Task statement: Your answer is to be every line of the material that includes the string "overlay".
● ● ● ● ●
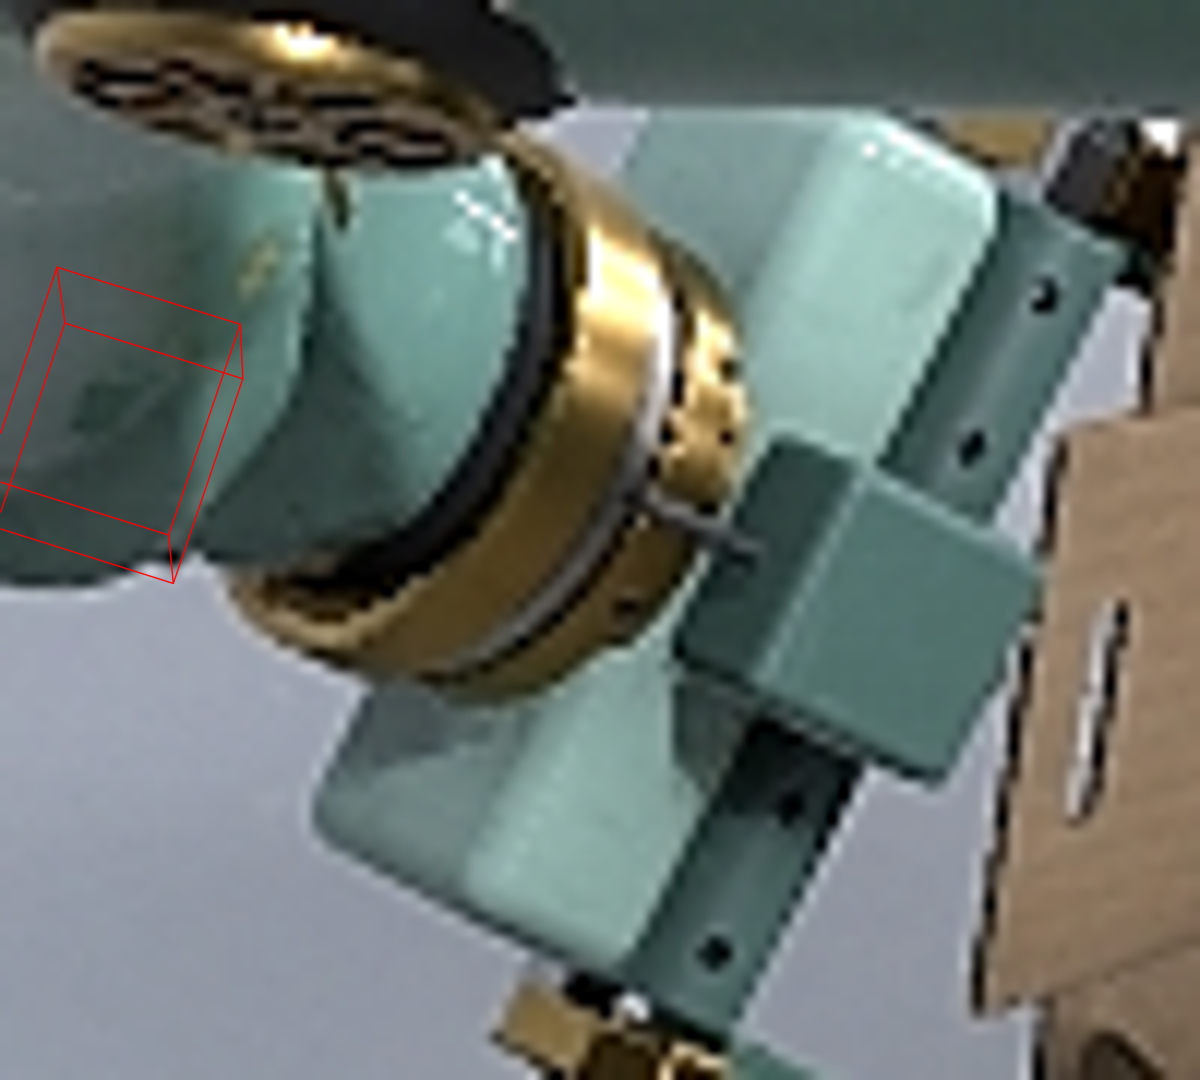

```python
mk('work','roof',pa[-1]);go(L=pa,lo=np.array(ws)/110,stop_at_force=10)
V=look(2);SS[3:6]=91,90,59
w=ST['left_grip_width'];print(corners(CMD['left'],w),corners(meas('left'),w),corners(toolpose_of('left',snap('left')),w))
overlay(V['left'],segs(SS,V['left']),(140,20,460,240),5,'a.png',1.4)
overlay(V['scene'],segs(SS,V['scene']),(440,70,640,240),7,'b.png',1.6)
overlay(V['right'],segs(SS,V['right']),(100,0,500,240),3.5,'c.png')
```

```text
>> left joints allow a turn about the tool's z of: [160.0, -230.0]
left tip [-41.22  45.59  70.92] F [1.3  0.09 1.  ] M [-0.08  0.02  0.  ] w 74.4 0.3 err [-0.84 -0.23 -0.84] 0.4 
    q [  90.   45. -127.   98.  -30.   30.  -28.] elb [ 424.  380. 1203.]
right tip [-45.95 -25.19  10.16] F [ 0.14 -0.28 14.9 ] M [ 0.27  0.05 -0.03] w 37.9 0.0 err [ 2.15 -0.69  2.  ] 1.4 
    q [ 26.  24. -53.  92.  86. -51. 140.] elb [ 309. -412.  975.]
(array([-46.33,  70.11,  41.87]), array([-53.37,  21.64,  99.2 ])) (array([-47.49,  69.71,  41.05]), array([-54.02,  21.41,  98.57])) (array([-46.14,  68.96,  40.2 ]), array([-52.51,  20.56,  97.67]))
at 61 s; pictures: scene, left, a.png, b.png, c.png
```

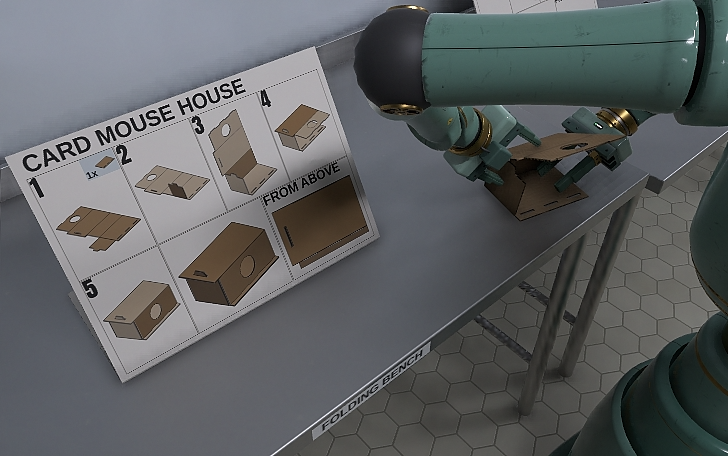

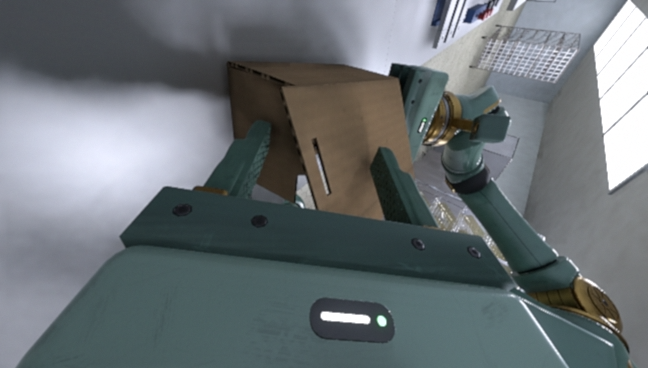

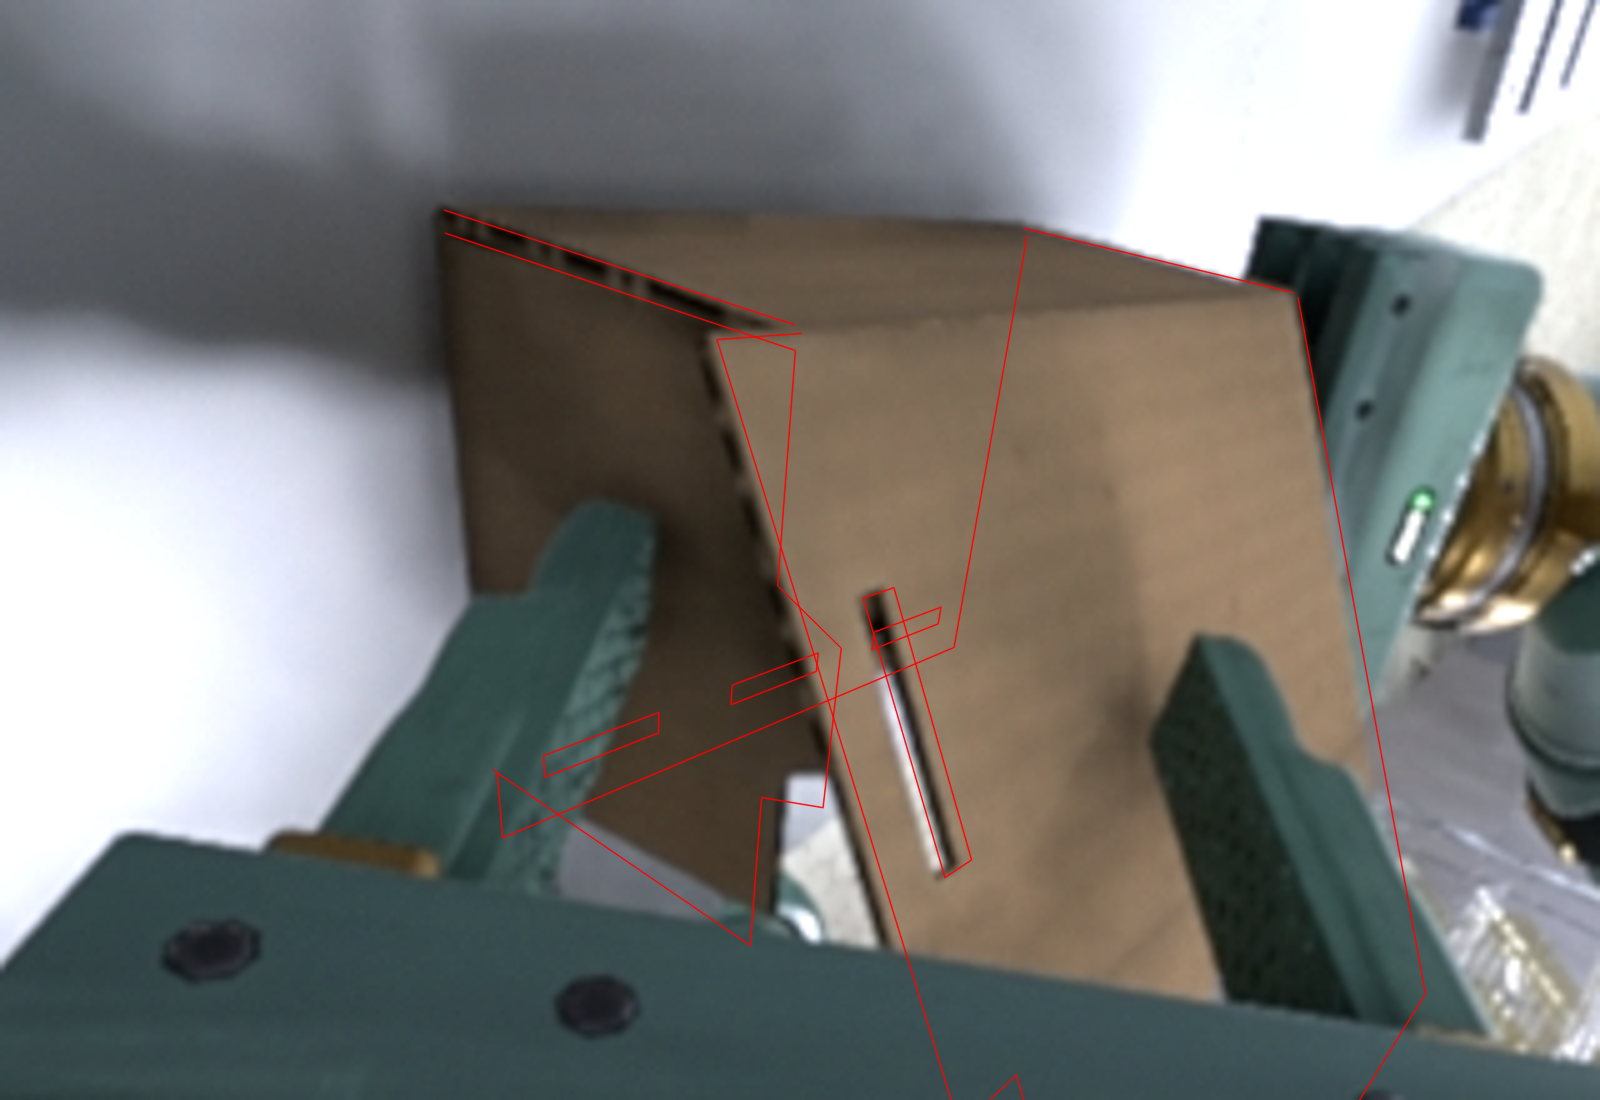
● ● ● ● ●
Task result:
overlay(V['left'],segs(SS,V['left']),(140,20,460,240),5,'a.png',1.4)
overlay(V['scene'],segs(SS,V['scene']),(440,70,640,240),7,'b.png',1.6)
overlay(V['right'],segs(SS,V['right']),(100,0,500,240),3.5,'c.png')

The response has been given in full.